Thursday, April 22, 2010

A Systematic Approach to Ministry, April 17, 2010

This review is from: Pastoral theology;: A handbook of scriptural principles written especially for pastors of the Lutheran church, (Hardcover)

I inherited this book upon ordination. It was one of the first books I read upon becoming a pastor, and one that can be read over and over again. Since Concordia Publishing House has started to "reprint on demand" this book should still be available through them, and possibly also through Amazon.com in the near future.
It is full of sage advice for the pastor. And a young pastor does well to look to older pastors who have had some success in the ministry for council, even if that success is nothing more than being able to stay in the saddle to the finish line.

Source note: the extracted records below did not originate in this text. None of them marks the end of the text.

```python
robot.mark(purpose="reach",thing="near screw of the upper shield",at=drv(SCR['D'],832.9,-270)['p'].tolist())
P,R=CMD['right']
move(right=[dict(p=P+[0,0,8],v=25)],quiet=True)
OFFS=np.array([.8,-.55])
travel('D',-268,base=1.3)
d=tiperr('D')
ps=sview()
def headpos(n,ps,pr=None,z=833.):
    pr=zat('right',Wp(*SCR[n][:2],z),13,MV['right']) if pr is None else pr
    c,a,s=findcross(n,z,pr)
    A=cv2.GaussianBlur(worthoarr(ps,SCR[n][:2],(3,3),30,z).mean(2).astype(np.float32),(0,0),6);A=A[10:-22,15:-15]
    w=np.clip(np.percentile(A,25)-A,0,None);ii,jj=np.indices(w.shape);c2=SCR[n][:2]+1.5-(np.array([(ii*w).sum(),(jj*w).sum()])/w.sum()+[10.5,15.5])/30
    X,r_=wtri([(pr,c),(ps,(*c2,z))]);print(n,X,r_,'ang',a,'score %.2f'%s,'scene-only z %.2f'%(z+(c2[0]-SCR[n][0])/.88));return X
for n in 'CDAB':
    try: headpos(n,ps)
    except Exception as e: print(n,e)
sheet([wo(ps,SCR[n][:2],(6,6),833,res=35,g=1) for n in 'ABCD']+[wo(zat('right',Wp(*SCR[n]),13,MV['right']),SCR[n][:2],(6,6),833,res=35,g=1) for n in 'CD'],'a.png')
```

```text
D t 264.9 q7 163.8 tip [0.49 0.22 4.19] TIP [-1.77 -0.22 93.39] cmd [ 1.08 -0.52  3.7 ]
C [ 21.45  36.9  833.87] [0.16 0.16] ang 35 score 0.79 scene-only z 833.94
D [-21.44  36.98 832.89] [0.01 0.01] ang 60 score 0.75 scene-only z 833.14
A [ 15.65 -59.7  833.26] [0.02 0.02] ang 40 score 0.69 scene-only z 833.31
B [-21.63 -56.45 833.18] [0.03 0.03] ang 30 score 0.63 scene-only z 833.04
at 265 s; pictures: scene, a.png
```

There is a lot to be said for that alone, as the washout and burnout rate for pastors can be quite high. Fritz, managed to influence generations of successful pastors, and is still doing so today. Recently I even heard President Bugbee of the Lutheran Church in Canada reference Fritz as a mainstay in pastoral formation, a book that has helped him immensely, and we could use more pastors like Bugbee.
Here is but just a fraction of some of the great stuff he has to say: "Since ministry is the only profession in which a man can use, either directly or indirectly, all knowledge which he has acquired, and since, ceteris paribus, the minister with the best intellectual equipment can do the most effective work, it ought not to be a question with what little knowledge a pastor can get along, but rather how much he can acquire, The Church needs and educated ministry. There is no conflict between religion and real learning, or science. The Church rather cultivates true scientific learning and uses it, not to convert the sinner-- that only the Gospel can do-- but to bring the Gospel to all kinds and classes and types of men.
The intellectual fitness of a pastor must be acquired by special training (college and theological seminary) ; but the mainspring for such intellectual fitness must be his own personal Christianity, derived from, and sustained by, diligent study of the word of God."
It may also be nice if synods as a whole would return to such sentiments, as well as pastors.